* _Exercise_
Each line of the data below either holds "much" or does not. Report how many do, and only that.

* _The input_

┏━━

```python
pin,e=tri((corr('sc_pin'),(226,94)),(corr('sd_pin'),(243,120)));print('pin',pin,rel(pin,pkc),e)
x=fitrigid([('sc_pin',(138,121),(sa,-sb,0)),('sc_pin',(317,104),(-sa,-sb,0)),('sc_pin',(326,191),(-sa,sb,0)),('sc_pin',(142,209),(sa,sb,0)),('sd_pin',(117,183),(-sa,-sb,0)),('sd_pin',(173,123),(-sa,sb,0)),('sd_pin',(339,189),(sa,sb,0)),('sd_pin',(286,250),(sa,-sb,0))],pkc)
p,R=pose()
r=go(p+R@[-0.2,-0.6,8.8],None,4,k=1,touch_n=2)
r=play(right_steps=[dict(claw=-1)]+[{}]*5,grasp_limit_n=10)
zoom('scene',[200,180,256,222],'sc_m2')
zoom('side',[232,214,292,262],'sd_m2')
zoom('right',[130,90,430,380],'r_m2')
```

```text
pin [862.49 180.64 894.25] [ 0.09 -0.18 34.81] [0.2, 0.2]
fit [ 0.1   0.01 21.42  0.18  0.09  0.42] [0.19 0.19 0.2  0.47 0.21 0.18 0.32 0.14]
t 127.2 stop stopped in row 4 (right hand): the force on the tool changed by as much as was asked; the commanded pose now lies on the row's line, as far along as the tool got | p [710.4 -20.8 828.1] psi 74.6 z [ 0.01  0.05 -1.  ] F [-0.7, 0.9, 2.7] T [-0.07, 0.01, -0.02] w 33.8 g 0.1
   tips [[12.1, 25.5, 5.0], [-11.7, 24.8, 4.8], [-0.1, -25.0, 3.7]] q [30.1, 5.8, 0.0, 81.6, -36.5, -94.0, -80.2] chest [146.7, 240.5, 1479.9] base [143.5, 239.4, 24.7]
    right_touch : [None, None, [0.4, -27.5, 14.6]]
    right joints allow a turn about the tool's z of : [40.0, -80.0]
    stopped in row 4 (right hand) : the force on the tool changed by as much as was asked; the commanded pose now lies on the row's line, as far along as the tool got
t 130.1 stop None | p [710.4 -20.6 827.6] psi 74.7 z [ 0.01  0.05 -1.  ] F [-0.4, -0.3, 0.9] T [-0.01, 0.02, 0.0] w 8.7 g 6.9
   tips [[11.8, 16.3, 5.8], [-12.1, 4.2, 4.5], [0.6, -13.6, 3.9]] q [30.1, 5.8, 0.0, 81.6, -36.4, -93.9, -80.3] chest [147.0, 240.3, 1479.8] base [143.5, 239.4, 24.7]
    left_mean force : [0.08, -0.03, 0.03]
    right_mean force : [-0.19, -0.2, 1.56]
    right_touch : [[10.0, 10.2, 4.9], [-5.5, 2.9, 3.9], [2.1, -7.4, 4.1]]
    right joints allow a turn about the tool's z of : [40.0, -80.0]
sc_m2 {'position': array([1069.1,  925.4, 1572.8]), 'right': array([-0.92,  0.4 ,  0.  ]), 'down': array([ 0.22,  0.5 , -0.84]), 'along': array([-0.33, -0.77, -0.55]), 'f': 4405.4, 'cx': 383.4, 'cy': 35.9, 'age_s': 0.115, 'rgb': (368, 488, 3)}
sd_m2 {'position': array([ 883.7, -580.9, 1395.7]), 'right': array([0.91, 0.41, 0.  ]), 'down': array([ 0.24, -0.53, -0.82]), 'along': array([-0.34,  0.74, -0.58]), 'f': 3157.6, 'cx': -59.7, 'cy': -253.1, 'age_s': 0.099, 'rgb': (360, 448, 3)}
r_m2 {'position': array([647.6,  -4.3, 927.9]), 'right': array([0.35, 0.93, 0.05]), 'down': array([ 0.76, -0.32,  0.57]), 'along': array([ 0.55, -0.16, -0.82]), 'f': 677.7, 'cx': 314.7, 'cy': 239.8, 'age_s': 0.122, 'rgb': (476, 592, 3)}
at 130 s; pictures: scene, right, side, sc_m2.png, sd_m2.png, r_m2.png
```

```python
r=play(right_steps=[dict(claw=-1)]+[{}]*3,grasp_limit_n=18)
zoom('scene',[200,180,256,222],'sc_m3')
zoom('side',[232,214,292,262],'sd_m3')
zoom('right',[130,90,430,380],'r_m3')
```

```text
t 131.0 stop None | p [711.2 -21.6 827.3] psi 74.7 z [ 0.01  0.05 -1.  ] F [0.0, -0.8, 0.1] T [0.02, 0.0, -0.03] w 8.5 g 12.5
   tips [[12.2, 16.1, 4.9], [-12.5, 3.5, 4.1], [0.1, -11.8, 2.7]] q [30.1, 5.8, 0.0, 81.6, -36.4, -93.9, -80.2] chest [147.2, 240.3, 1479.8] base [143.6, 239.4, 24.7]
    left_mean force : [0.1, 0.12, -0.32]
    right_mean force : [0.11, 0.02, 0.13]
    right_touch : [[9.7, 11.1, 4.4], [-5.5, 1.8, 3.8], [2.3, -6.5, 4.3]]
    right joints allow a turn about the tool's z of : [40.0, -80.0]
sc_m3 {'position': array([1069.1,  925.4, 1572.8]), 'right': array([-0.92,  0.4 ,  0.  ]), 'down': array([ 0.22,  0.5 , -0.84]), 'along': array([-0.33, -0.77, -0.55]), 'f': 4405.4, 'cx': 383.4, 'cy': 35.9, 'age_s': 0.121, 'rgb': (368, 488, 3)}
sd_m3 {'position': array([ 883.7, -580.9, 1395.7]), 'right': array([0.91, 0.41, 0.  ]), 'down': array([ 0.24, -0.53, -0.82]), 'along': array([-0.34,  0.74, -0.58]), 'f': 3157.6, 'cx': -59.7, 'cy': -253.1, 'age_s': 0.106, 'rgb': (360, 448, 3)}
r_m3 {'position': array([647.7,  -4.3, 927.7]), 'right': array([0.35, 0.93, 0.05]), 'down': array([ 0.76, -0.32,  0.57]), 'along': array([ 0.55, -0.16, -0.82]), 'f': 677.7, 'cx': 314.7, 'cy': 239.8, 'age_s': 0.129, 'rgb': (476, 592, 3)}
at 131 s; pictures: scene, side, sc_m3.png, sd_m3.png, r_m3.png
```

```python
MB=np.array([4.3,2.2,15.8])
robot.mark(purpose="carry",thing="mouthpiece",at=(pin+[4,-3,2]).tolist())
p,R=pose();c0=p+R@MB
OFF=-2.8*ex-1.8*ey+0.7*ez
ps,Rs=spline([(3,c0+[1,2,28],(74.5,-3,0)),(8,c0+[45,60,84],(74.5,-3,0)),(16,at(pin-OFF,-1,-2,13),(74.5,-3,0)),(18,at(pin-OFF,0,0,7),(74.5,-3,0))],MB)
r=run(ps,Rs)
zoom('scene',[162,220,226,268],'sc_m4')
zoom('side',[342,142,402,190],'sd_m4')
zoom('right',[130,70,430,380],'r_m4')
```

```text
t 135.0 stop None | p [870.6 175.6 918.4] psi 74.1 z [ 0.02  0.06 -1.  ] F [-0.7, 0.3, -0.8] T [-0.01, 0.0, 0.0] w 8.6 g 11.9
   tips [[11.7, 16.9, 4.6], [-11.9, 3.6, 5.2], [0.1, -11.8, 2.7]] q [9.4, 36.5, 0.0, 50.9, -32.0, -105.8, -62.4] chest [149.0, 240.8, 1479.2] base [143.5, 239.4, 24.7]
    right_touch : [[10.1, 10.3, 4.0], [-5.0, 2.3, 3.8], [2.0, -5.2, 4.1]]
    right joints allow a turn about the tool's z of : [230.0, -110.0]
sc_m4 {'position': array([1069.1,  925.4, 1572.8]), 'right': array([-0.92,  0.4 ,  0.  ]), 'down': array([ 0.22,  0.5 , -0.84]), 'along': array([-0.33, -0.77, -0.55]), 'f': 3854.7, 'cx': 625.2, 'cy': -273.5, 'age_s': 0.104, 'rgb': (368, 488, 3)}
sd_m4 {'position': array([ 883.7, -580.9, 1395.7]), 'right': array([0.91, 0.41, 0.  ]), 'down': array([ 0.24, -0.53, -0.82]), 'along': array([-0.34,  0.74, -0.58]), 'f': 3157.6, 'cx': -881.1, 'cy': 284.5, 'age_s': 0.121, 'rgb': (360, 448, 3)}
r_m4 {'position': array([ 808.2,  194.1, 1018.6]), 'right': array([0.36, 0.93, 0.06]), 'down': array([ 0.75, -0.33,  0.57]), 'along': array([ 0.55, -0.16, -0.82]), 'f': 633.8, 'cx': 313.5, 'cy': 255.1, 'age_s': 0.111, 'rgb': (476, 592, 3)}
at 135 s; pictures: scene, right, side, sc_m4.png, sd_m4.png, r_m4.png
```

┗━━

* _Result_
2